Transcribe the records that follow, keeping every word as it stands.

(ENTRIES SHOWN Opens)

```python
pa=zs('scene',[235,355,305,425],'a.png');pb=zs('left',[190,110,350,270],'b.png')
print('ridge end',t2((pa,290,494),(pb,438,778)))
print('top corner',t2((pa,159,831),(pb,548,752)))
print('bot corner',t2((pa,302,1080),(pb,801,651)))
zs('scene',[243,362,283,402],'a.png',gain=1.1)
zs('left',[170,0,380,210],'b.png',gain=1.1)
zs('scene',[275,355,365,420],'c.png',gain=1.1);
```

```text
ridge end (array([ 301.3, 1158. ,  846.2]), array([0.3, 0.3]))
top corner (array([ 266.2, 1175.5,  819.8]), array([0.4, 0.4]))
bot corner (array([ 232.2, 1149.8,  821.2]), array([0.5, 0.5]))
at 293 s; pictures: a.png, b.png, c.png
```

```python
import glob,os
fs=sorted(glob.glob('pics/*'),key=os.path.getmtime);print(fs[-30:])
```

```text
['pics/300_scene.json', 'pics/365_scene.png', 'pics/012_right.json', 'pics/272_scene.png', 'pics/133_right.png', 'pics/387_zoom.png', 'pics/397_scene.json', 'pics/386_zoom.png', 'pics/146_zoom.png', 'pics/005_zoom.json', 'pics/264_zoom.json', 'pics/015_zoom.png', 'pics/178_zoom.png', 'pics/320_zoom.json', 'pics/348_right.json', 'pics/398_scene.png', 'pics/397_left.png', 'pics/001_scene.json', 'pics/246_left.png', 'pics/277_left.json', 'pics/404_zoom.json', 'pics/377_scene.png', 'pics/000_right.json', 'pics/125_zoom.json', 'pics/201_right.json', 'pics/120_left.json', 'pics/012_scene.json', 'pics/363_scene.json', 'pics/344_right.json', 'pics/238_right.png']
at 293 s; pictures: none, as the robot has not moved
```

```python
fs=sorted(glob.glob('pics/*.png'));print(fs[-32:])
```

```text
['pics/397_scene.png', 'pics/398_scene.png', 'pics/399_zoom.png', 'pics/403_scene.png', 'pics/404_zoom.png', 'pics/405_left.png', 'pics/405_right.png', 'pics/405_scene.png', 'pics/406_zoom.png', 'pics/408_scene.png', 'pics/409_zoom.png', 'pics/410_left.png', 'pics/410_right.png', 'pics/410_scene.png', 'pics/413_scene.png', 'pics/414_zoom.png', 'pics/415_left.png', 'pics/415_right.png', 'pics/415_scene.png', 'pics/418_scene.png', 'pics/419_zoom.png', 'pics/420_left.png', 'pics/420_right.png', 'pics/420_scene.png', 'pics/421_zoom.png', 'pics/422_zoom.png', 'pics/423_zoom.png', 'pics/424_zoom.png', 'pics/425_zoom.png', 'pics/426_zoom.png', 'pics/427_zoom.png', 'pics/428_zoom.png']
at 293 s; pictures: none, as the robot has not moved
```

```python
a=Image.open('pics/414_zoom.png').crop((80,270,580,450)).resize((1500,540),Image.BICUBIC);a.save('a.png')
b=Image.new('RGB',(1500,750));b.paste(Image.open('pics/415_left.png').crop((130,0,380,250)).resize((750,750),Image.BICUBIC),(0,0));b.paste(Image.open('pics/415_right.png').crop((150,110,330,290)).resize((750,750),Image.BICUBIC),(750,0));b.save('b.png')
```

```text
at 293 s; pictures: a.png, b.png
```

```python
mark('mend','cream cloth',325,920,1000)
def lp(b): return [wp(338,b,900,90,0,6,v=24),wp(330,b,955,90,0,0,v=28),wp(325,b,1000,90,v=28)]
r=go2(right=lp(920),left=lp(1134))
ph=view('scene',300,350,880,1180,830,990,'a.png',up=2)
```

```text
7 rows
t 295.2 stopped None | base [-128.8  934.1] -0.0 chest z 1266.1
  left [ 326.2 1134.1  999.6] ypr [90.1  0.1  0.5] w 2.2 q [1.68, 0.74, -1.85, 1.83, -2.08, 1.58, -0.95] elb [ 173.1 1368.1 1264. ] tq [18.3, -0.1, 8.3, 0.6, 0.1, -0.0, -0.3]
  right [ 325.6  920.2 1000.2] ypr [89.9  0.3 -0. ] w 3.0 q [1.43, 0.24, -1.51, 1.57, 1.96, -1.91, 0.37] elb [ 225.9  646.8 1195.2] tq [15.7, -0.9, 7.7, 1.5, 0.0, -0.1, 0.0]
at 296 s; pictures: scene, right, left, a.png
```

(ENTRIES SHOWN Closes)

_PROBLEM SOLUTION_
```python
pa=zs('scene',[235,355,305,425],'a.png');pb=zs('left',[190,110,350,270],'b.png')
print('ridge end',t2((pa,290,494),(pb,438,778)))
print('top corner',t2((pa,159,831),(pb,548,752)))
print('bot corner',t2((pa,302,1080),(pb,801,651)))
zs('scene',[243,362,283,402],'a.png',gain=1.1)
zs('left',[170,0,380,210],'b.png',gain=1.1)
zs('scene',[275,355,365,420],'c.png',gain=1.1);
```

```text
ridge end (array([ 301.3, 1158. ,  846.2]), array([0.3, 0.3]))
top corner (array([ 266.2, 1175.5,  819.8]), array([0.4, 0.4]))
bot corner (array([ 232.2, 1149.8,  821.2]), array([0.5, 0.5]))
at 293 s; pictures: a.png, b.png, c.png
```

```python
import glob,os
fs=sorted(glob.glob('pics/*'),key=os.path.getmtime);print(fs[-30:])
```

```text
['pics/300_scene.json', 'pics/365_scene.png', 'pics/012_right.json', 'pics/272_scene.png', 'pics/133_right.png', 'pics/387_zoom.png', 'pics/397_scene.json', 'pics/386_zoom.png', 'pics/146_zoom.png', 'pics/005_zoom.json', 'pics/264_zoom.json', 'pics/015_zoom.png', 'pics/178_zoom.png', 'pics/320_zoom.json', 'pics/348_right.json', 'pics/398_scene.png', 'pics/397_left.png', 'pics/001_scene.json', 'pics/246_left.png', 'pics/277_left.json', 'pics/404_zoom.json', 'pics/377_scene.png', 'pics/000_right.json', 'pics/125_zoom.json', 'pics/201_right.json', 'pics/120_left.json', 'pics/012_scene.json', 'pics/363_scene.json', 'pics/344_right.json', 'pics/238_right.png']
at 293 s; pictures: none, as the robot has not moved
```

```python
fs=sorted(glob.glob('pics/*.png'));print(fs[-32:])
```

```text
['pics/397_scene.png', 'pics/398_scene.png', 'pics/399_zoom.png', 'pics/403_scene.png', 'pics/404_zoom.png', 'pics/405_left.png', 'pics/405_right.png', 'pics/405_scene.png', 'pics/406_zoom.png', 'pics/408_scene.png', 'pics/409_zoom.png', 'pics/410_left.png', 'pics/410_right.png', 'pics/410_scene.png', 'pics/413_scene.png', 'pics/414_zoom.png', 'pics/415_left.png', 'pics/415_right.png', 'pics/415_scene.png', 'pics/418_scene.png', 'pics/419_zoom.png', 'pics/420_left.png', 'pics/420_right.png', 'pics/420_scene.png', 'pics/421_zoom.png', 'pics/422_zoom.png', 'pics/423_zoom.png', 'pics/424_zoom.png', 'pics/425_zoom.png', 'pics/426_zoom.png', 'pics/427_zoom.png', 'pics/428_zoom.png']
at 293 s; pictures: none, as the robot has not moved
```

```python
a=Image.open('pics/414_zoom.png').crop((80,270,580,450)).resize((1500,540),Image.BICUBIC);a.save('a.png')
b=Image.new('RGB',(1500,750));b.paste(Image.open('pics/415_left.png').crop((130,0,380,250)).resize((750,750),Image.BICUBIC),(0,0));b.paste(Image.open('pics/415_right.png').crop((150,110,330,290)).resize((750,750),Image.BICUBIC),(750,0));b.save('b.png')
```

```text
at 293 s; pictures: a.png, b.png
```

```python
mark('mend','cream cloth',325,920,1000)
def lp(b): return [wp(338,b,900,90,0,6,v=24),wp(330,b,955,90,0,0,v=28),wp(325,b,1000,90,v=28)]
r=go2(right=lp(920),left=lp(1134))
ph=view('scene',300,350,880,1180,830,990,'a.png',up=2)
```

```text
7 rows
t 295.2 stopped None | base [-128.8  934.1] -0.0 chest z 1266.1
  left [ 326.2 1134.1  999.6] ypr [90.1  0.1  0.5] w 2.2 q [1.68, 0.74, -1.85, 1.83, -2.08, 1.58, -0.95] elb [ 173.1 1368.1 1264. ] tq [18.3, -0.1, 8.3, 0.6, 0.1, -0.0, -0.3]
  right [ 325.6  920.2 1000.2] ypr [89.9  0.3 -0. ] w 3.0 q [1.43, 0.24, -1.51, 1.57, 1.96, -1.91, 0.37] elb [ 225.9  646.8 1195.2] tq [15.7, -0.9, 7.7, 1.5, 0.0, -0.1, 0.0]
at 296 s; pictures: scene, right, left, a.png
```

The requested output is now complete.